Notes of a Dirty Old Man
- First edition cover
- Author: Charles Bukowski
- Publication date: 1969

= Notes of a Dirty Old Man =

Collection of writings by Charles Bukowski

Notes of a Dirty Old Man (1969) is a collection of underground newspaper columns written by Charles Bukowski. Bukowski's popular weekly column by the same name appeared in newspapers including Open City, Los Angeles Free Press, NOLA Express, and High Times.

Bukowski's columns were collated and published by Essex House in 1969. His short articles were marked by his trademark crude humor, as well as his attempts to present a "truthful" or objective viewpoint of various events in his life and his own subjective responses to those events. The series is published by City Lights Publishing Company but can also be found in Portions from a Wine-Stained Notebook, which is a collection of some of Bukowski's rare and obscure works.

==Plot summary==
Bukowski uses his own life as the basis for his series of articles, and characteristically leaves nothing out. The different stories range from hooking up with the wife of a stranger who invites him over for dinner to admire his work, to Bukowski's versions of "debates" with other writers at "Open City". Bukowski goes through life and each event without caring about the consequences of his actions. He is almost always alone aside from the occasional prostitute that he invites over. A few times, generous people who admire his writings will allow him to stay with them rent free, though he does not understand why people enjoy his writings so much. As soon as he starts to get too close to these families or hosts he will leave without notice and go on to find a new place to stay. However, he does mention that he does not want readers to feel sorry for him, which is why he includes crude comedy along with each story. He always has some type of alcohol with him that allows him to be as carefree as he is. Whether he is drinking while writing his stories and poetry, or showing up to work and meetings already drunk, every story incorporates his vigorous drinking habits.

==A Dirty Old Man Confesses==
Along with the series Notes of a Dirty Old Man, Portions from a Wine-Stained Notebook includes another deep look into Charles Bukowski's life. It is a lengthened version of Notes of a Dirty Old Man that is more of an autobiography about him becoming a writer than a short story. It is called A Dirty Old Man Confesses. This short autobiography places Notes of a Dirty Old Man into a clearer timeline, providing the reader with a better perspective of Bukowski's life. It is a more personal and serious way for readers and fans to get to know more about the author and how he lived. It begins during his early childhood by explaining the difficult relationship that he had with his father.

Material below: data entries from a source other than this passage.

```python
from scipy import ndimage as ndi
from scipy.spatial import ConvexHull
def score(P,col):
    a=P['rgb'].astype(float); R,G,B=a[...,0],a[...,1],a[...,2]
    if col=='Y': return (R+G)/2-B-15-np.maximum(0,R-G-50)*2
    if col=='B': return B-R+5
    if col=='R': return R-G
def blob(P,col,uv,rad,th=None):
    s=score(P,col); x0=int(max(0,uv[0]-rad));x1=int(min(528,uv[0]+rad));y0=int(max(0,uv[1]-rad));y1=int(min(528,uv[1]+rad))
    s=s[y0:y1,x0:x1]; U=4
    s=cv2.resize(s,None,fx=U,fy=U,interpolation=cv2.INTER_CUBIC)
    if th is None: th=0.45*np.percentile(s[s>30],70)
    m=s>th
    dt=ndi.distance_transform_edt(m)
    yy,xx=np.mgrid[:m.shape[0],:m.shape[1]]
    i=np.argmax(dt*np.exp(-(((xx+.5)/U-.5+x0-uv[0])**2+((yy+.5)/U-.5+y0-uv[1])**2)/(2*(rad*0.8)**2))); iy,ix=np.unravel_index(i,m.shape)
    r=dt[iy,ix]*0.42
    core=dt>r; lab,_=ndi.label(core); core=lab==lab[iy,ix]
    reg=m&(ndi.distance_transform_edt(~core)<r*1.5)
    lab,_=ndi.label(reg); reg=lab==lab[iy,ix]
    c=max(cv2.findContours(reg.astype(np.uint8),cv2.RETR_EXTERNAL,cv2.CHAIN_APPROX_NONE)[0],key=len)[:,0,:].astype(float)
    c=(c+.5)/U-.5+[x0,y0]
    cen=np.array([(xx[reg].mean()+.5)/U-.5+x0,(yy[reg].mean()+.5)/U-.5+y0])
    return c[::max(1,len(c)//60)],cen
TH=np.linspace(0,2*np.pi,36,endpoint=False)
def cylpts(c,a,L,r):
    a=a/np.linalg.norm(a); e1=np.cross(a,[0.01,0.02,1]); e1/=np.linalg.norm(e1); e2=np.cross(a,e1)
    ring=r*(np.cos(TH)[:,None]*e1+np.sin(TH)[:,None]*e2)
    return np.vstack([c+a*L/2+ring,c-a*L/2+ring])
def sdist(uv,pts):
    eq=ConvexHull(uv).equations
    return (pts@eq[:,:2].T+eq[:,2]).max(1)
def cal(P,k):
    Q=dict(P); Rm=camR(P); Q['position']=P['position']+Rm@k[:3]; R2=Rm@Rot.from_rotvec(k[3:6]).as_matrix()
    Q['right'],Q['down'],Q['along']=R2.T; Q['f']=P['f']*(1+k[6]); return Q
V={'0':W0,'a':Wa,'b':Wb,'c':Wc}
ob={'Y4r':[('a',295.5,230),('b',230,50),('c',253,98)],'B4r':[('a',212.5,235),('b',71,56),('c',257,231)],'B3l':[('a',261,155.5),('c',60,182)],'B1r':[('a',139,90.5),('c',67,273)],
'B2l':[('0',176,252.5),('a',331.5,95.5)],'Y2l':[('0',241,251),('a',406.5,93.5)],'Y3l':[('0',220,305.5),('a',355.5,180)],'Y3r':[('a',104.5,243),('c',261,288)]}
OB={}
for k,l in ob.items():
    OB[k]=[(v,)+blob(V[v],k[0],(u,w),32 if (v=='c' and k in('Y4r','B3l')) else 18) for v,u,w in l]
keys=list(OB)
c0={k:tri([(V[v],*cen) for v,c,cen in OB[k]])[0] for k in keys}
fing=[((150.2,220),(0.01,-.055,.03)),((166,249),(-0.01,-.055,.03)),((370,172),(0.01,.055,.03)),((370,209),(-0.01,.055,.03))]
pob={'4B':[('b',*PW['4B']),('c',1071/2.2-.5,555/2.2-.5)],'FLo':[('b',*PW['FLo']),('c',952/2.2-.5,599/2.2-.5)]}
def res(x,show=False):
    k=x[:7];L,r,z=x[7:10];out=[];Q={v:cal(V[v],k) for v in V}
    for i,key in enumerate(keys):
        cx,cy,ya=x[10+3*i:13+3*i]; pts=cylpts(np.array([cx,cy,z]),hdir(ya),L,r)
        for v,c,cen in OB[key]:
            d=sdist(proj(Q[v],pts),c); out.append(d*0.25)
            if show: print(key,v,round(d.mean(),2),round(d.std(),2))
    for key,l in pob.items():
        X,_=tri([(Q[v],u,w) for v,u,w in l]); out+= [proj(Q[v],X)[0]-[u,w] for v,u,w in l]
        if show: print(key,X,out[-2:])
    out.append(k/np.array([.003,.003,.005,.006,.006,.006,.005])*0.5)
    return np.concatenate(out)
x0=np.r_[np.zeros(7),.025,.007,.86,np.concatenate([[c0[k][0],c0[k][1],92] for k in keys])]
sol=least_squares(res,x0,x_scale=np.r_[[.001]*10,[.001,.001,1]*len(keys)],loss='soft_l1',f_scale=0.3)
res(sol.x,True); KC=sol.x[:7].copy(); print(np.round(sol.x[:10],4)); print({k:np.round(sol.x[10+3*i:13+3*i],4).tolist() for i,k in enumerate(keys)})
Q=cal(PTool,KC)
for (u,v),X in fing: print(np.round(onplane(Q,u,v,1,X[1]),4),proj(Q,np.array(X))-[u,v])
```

His father whipped him for the slightest reasons whenever he got the chance. Bukowski became numb from the pain and began isolating himself from everyone around him, even other children at school. Eventually he was able to move out on his own and began entering drinking and gambling contests because he found he was very good at it. He began his cycle of getting kicked out and moving into different homes and hotels (which is elaborated more on in Notes of a Dirty Old Man). His life would go downhill fast until his writing career became slightly successful and then go downhill again. His work was published in Story and in other magazines, in addition to the column he wrote for the underground newspaper, installments of which were eventually compiled and published by Essex House. Between each success he would work unfulfilling jobs, drink more than usual, and take advantage of the generosity of anyone offering it.